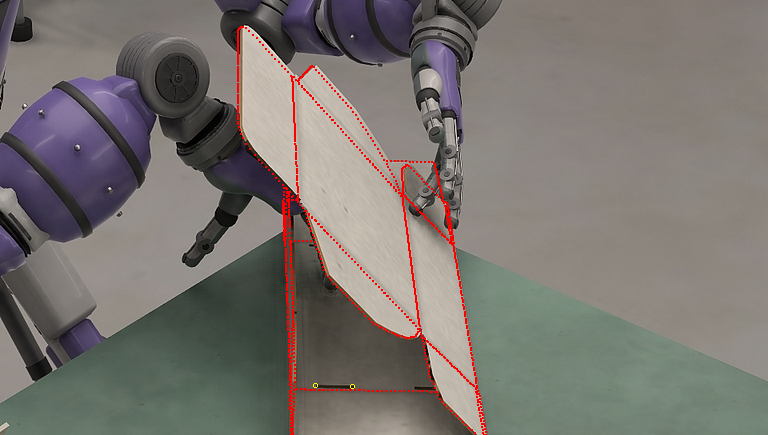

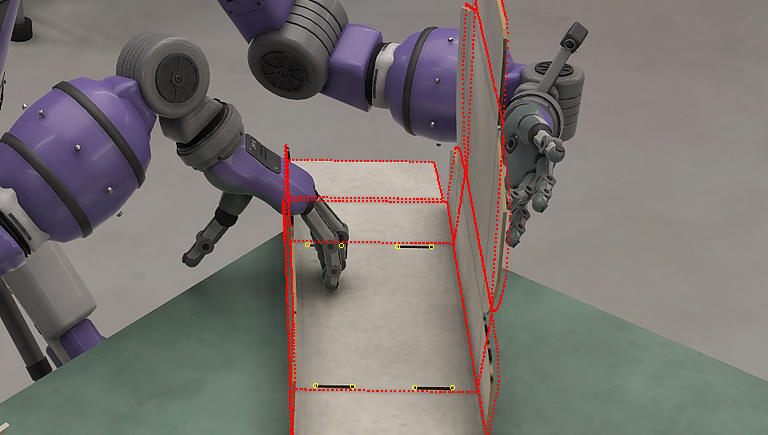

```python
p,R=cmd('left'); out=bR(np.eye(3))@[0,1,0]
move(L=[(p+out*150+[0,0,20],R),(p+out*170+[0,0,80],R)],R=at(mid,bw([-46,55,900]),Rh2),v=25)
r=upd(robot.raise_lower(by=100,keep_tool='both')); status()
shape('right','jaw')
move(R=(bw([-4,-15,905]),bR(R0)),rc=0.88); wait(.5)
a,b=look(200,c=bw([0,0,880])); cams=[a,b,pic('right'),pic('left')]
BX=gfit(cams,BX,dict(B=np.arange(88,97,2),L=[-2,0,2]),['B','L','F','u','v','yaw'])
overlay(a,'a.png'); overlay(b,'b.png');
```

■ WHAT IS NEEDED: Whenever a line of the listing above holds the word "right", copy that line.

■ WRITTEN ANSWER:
shape('right','jaw')
a,b=look(200,c=bw([0,0,880])); cams=[a,b,pic('right'),pic('left')]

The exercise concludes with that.